It was evening on September Twelfth. I was performing my annual watching of the videos of the 9/11 attacks, trying to remember what it felt like to see it for the first time, trying to remember what it was like when this was not familiar, not an historic tragedy but a recent shock.
Rosie looked over my shoulder.
I’ve told her about the attacks before, but I’ve never let her look at pictures or watch any recordings. Violent images aren’t good for children. But she asked about the smoking building so casually that I said I’d show her some videos from the news, so she could see what it was like.
I found raw video footage from a local reporter and cameraman from New York.
“Tell me if any of this is too scary for you, and I’ll stop,” I said.
I am a Christian. I believe that small things done faithfully no matter how commonplace or terrible the circumstances become are the fulfillment of the Law. I’m also a devotee of Fred Rogers and I remember his injunction that you ought to teach children to “look for the helpers” in any tragedy. I began to show my daughter the helpers, and the people who were faithful to small things.
“Now, this man is a reporter. It’s his job to tell people what’s going on in the world. It’s an important, serious job to warn people about the things that are going on around them so they can be safe and know what’s happening. He looks like he’s annoying people, but he’s doing a very good job as a reporter. He’s getting as close to the towers as he can to show people the news. His cameraman is doing a good job too. You can’t hear or see the cameraman, but he’s the one carrying the camera for the reporter so we can see all this video. This is a policeman. He’s yelling at the reporter to get further away so he’ll be safe. The policeman is doing his job too. It’s his job to keep people out of the dangerous places and to direct traffic so the medics and firefighters can get through. These are the firefighters getting ready to go into the building. Many firefighters risked their lives that day running into the building to get people out, when they could have stayed out of the building and been safe. They couldn’t stop the fire or save everyone. They chose to put themselves in danger and some of them died, but because of them, many people lived who would have died otherwise. They were very brave.”

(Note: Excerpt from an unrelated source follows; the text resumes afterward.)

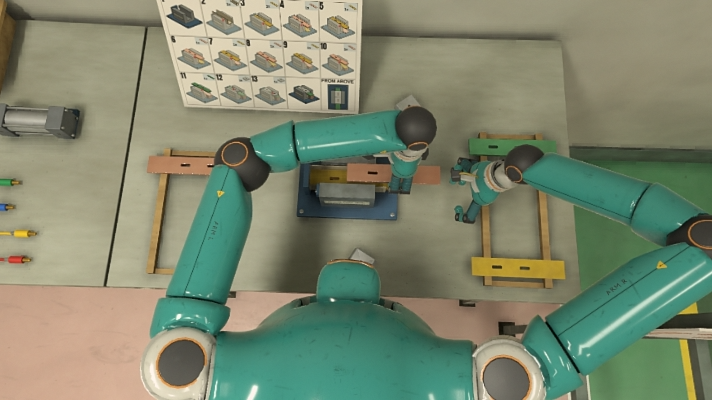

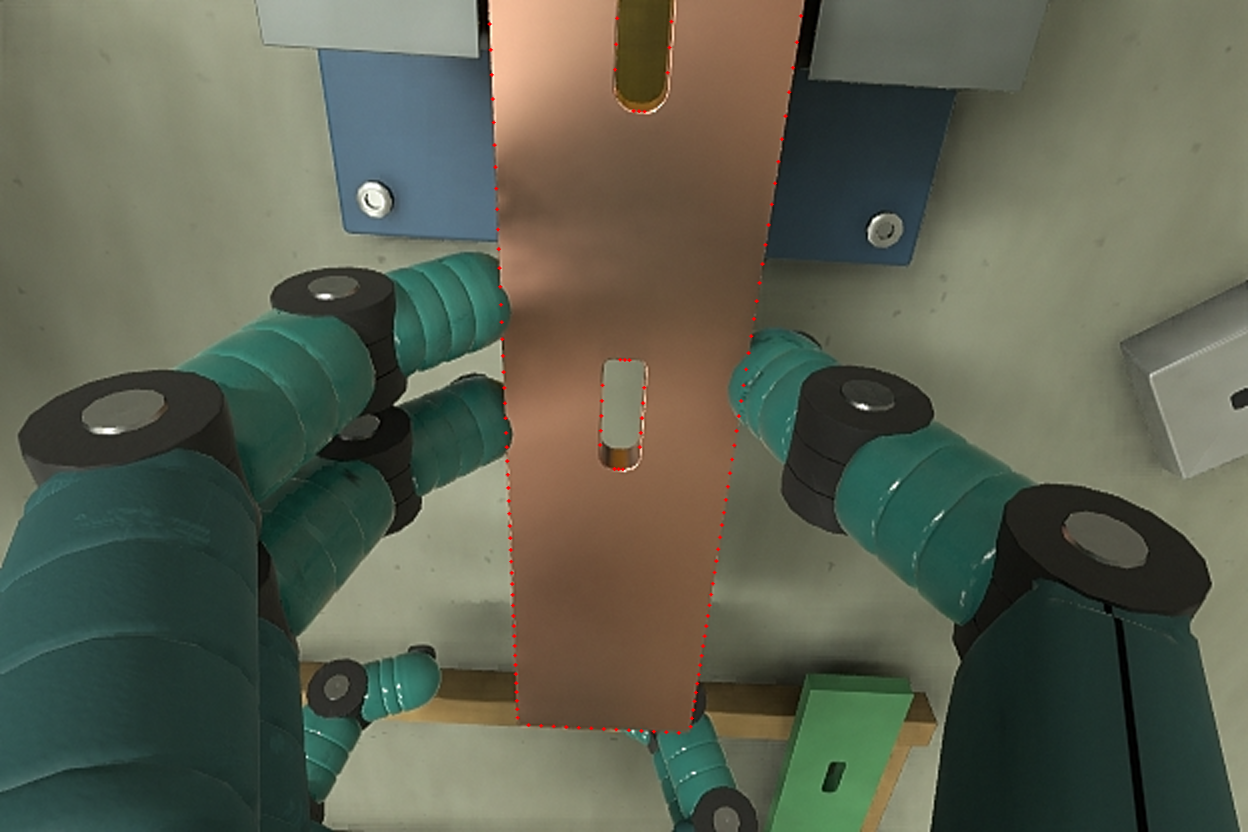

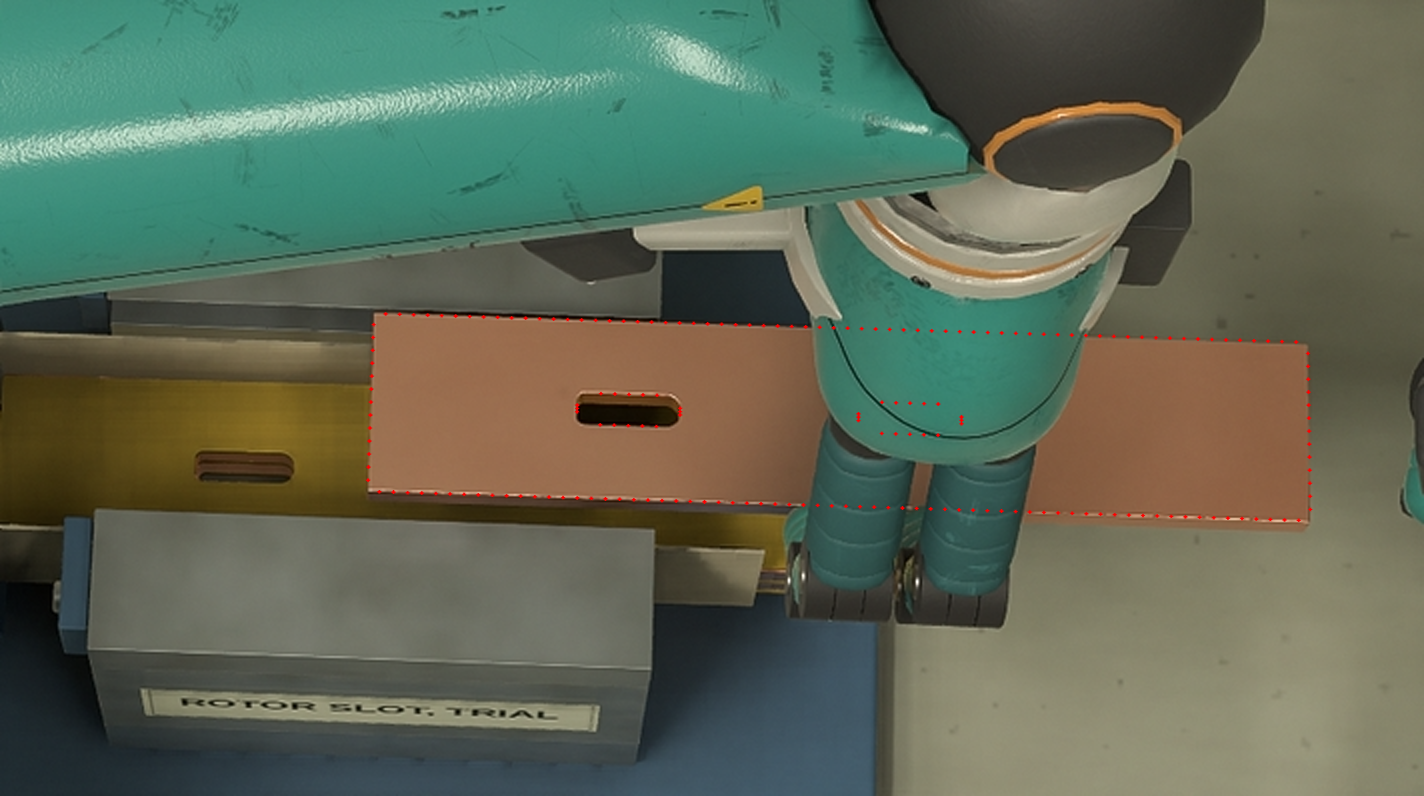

I skipped past the moments when the camera zoomed in on suffering people leaning out of the top floor windows and other people falling to their deaths. She’ll be old enough to see that someday. When she is I will explain the ethics of jumping from a burning building and that it’s certainly not an act of suicide. I’ll tell her about Father Mychal Judge absolving the victims as they fell, and about his death when the tower collapsed. I will tell her that where sin abounds, grace abounds all the more, and the deeper the darkness, the more opportunity for grace. But she’s too young for something so graphic just now.
I did let her watch the moment when the first tower pancaked on itself, raining dust on the steadfast cameraman who wouldn’t look away. The reporter just kept talking, shocked and in terror but being faithful to his job because it was important.
I showed her the people fleeing through a darkened building and across a dusty sidewalk. I told her how frightened everyone was and how nobody knew what was happening or what they were breathing in. Then I let her watch most of the interview with a woman who grew increasingly upset as it went on. “I can’t even look at it because all I see are people. I don’t see a building, I see people. People hurt. Children without mothers or fathers tonight.” The woman broke down; the reporter stopped asking questions and hugged her for a time.
“It’s important to know when to stop asking questions and just comfort people,” I told Rose. “That’s another way we can help.”
We watched the ambulances racing by; the medics pouring water on the dusty faces of people fleeing Ground Zero.
“The medics and the ambulance drivers worked constantly to get all the injured people to safety,” I told Rose.
We watched the second tower collapse. The cameraman let his camera fall over and only record feet as he and the reporter ran to find shelter; he picked it up again as the reporter directed several terrified people to take hide from the dust cloud in a parking garage. Rose is a small town child, so I had to explain the concept of a parking garage– a cave built underground where you pay to leave your car for the day. This was the first parking garage she had ever seen.
Then we watched the reporter run out into the street, looking for a medic who could give a hyperventilating woman oxygen. We watched the medic helping her breathe into the mask.
It was time for bed.
Rose snuggled against my arm as I said her prayers. And lead us not into temptation, but deliver us from evil, amen.
I wish more than anything that I could deliver Rose from every evil that could befall her, but I can’t, and I think she knows that by now. Children find out how helpless their parents are early on.
“That video didn’t scare you, did it?” I asked.
“No,” said Rose.
“It’s okay to tell me when you’re scared.”
“I’m not.”
“The world can be a bad place and people do terrible things, but the most important thing is to find a way to do good,” I said. “I know you can do this. Like when so-and-so was bullying you and I told you you could just leave her alone, but you kept trying to be friends with her every day. And now you are friends, and you play with her. That’s how we can change the world. You’re a very strong girl, Rose.”
“I don’t lift weights,” said Rose, parroting a line she’d herd sassy Lady Elaine say on a video of Mr. Rogers’ Neighborhood.
“The other kind of strong,” I said.
Faithfulness in small things is the fulfillment of the Law.
But it could be that, in the eyes of Heaven, there are really no small things.